Meskipun harga minyak dan batubara global sedang mengalami tren kenaikan, Pemerintah Indonesia menjamin tidak akan ada kenaikan tarif listrik masyarakat. Sebagai energi utama untuk pembangkit listrik, kedua komoditas tersebut memang sangat mempengaruhi Biaya Pokok Penyediaan (BPP) pembangkit listrik. Tren Indonesian Crude Price (ICP) meningkat mencapai USD 61,87 per barel pada Maret 2018, naik dari Juni 2017 yang hanya sebesar USD 43,7 per barel.
Demikian halnya harga batubara acuan (HBA) bulan Maret 2018 mencapai USD 101,86 per ton, padahal Juni 2017 angkanya hanya USD 75,5 per ton. Harga minyak dan batubara juga menjadi sebagian penyebab meningkatnya BPP pembangkitan listrik tahun 2017 menjadi sebesar Rp. 1.025 per kWh dibanding tahun sebelumnya.
“Perkembangan harga energi global diluar kontrol kita. Variabel pembentuk BPP listrik seperti harga minyak atau BBM, harga batubara, harga gas, harga beli listrik dari pembangkit swasta meningkat, semuanya meningkat. Itu terjadi secara global. Kita mitigasi dengan policy action yang tepat, tarif listrik masyarakat tidak dinaikkan, bahkan hingga 2019 nanti. Itu untuk melindungi daya beli dan daya saing industri,” ungkap Agung Pribadi, Kepala Biro Komunikasi, Layanan Informasi Publik dan Kerja Sama, Kementerian Energi dan Sumber Daya Mineral (ESDM), Jumat (6/4).
Menanggapi tren kenaikan harga energi global tersebut, respon Pemerintah yaitu melindungi daya beli masyarakat dan daya saing industri dengan tidak menaikkan tarif listrik, tetap memberikan subsidi penuh kepada rakyat kecil dan terus melakukan praktek efisiensi biaya pokok penyediaan listrik.
Subsidi penuh diberikan untuk rakyat kecil sehingga tarif listrik rumah tangga pelanggan 450 VA tetap sebesar Rp. 415 per kWh dan pelanggan 900 VA tidak mampu sekitar Rp. 605 per kWh. Jauh dibawah tarif keekonomian sebesar Rp. 1.467 per kWh.

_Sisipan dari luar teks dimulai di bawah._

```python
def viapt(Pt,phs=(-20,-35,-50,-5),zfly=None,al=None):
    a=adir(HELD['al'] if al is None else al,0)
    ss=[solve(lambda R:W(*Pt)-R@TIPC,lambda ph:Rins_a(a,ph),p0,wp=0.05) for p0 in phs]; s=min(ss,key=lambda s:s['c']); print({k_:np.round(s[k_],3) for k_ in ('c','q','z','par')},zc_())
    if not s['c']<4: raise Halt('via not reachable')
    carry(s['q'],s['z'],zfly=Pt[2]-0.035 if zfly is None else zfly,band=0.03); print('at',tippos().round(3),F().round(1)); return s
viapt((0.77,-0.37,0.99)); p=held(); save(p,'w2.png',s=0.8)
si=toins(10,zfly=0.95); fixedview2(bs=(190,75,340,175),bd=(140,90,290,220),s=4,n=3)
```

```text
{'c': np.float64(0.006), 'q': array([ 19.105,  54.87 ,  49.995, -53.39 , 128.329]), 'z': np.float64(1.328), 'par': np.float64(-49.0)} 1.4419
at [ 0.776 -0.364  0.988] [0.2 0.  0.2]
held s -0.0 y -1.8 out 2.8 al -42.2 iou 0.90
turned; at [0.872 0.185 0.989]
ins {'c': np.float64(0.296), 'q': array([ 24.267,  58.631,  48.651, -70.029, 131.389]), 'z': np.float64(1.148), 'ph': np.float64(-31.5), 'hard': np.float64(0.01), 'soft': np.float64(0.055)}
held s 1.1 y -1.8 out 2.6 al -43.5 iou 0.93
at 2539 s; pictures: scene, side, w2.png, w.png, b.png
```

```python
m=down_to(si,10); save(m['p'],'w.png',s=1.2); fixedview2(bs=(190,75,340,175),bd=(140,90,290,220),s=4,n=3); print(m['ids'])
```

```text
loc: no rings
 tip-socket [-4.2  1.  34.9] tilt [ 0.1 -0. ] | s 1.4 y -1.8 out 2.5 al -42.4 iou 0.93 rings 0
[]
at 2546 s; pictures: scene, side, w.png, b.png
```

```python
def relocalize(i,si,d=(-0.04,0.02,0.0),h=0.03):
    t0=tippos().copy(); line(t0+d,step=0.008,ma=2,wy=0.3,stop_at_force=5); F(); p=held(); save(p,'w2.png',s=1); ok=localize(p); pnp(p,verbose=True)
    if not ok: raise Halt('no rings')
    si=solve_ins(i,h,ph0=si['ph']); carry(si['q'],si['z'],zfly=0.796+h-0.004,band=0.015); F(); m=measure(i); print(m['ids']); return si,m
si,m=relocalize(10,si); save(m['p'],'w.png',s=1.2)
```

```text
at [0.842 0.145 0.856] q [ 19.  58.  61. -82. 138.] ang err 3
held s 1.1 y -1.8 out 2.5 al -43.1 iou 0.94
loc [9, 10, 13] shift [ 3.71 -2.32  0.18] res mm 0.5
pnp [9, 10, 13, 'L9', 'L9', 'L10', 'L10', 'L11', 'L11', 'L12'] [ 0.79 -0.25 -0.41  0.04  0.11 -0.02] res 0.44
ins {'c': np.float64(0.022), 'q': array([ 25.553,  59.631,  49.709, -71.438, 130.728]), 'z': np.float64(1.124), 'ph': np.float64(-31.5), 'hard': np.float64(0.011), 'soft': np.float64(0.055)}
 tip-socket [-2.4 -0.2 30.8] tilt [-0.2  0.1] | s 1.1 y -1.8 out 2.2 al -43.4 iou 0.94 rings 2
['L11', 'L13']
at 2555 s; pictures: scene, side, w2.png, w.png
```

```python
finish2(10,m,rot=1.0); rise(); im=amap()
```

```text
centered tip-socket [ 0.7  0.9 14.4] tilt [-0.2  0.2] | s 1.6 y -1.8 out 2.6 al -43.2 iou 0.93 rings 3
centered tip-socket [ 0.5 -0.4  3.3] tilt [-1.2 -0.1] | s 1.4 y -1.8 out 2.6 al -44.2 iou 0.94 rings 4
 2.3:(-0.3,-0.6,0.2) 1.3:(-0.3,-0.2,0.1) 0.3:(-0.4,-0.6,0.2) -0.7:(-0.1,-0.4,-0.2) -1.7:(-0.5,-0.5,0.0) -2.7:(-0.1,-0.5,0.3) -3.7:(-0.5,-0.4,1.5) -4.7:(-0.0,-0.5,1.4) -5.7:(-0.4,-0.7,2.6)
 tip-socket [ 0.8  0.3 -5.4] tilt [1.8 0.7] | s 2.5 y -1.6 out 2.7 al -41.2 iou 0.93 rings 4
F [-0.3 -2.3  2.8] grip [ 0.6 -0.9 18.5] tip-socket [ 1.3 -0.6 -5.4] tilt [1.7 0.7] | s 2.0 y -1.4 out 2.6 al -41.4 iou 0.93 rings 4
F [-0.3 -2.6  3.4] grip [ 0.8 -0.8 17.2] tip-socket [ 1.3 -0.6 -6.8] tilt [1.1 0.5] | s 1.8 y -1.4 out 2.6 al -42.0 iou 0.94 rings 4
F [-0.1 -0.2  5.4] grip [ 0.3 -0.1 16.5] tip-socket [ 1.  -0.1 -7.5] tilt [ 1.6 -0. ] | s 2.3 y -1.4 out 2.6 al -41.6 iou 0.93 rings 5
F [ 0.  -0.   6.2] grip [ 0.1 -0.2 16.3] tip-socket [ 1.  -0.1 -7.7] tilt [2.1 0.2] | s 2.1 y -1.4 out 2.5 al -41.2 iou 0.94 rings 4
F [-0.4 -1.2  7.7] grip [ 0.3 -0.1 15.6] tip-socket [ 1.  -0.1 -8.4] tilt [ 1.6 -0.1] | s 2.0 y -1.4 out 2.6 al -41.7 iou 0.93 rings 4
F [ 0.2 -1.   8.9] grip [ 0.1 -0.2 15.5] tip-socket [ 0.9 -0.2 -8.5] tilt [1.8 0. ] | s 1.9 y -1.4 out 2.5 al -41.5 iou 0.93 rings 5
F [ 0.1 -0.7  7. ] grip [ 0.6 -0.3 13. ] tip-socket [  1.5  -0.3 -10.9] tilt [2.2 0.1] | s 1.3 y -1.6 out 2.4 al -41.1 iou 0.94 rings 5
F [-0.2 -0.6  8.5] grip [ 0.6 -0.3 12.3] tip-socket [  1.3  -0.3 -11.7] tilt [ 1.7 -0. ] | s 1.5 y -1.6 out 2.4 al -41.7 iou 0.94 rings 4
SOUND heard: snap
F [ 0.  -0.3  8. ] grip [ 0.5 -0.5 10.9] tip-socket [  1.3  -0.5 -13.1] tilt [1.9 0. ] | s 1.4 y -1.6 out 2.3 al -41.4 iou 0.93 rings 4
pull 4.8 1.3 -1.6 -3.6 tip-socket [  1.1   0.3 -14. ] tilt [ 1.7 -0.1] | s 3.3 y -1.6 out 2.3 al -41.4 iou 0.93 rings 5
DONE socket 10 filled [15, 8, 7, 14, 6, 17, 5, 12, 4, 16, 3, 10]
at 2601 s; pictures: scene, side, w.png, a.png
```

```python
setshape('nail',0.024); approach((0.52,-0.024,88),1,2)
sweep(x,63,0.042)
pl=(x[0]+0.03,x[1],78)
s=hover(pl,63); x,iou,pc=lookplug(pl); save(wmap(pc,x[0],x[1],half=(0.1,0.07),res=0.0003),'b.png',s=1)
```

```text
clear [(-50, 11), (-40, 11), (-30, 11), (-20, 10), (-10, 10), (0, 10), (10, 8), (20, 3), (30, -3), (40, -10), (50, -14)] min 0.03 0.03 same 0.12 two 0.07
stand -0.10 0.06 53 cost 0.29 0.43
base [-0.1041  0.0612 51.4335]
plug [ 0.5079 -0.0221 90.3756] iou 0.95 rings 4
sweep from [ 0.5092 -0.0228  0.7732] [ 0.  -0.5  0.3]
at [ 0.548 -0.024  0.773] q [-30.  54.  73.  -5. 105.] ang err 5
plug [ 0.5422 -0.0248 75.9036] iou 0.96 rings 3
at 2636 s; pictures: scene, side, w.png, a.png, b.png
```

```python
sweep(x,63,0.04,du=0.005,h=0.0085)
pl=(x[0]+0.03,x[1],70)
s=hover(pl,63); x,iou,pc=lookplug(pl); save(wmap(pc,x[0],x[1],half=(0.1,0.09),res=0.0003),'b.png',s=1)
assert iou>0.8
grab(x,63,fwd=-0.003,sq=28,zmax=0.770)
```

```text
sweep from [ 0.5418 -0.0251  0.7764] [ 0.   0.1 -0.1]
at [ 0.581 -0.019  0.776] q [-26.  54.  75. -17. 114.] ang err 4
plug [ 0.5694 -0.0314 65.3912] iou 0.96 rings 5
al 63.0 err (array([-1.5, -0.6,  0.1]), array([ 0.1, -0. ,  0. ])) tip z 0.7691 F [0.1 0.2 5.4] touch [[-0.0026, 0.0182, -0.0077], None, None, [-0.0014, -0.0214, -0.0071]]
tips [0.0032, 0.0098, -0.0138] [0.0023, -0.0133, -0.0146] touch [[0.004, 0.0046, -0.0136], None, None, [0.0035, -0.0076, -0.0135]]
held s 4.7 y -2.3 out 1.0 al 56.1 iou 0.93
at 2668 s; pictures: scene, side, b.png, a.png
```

Sedangkan tarif rumah tangga 900 VA mampu sebesar Rp. 1.352 per kWh dan pelanggan 1.300 VA keatas sesuai harga keekonomian.
Subsidi listrik tetap diberikan secara tepat sasaran, utamanya bagi pelanggan kecil. Realisasi subsidi tahun 2017 (unaudited) sebesar Rp. 45,7 triliun, turun dibandingkan tahun 2016 sebesar Rp. 63,1 triliun.
Sejak tahun 2015, besaran subsidi listrik menurun signifikan dibanding sebelumnya. Berikut besaran subsidi listrik dari tahun 2013 berdasarkan Laporan Keuangan Pemerintah Pusat (LKPP), tahun 2013 (Rp. 100 triliun), tahun 2014 (Rp. 101,8 triliun), tahun 2015 (Rp. 58,3 triliun), tahun 2016 (Rp. 63,1 triliun).
“Policy subsidi energi itu terus dibuat semakin tepat sasaran, karena anggaran negara juga terbatas dan diprioritaskan untuk kebutuhan yang lebih menyentuh rakyat. Sejak tahun 2015, subsidi energi menurun sedangkan belanja infrastruktur, kesehatan dan pendidikan meningkat. Subsidi merupakan bantalan untuk melindungi daya beli masyarakat, tapi harus tepat sasaran. Seperti saat ini agar tarif listrik utamanya rakyat kecil tidak naik,” pungkas Agung.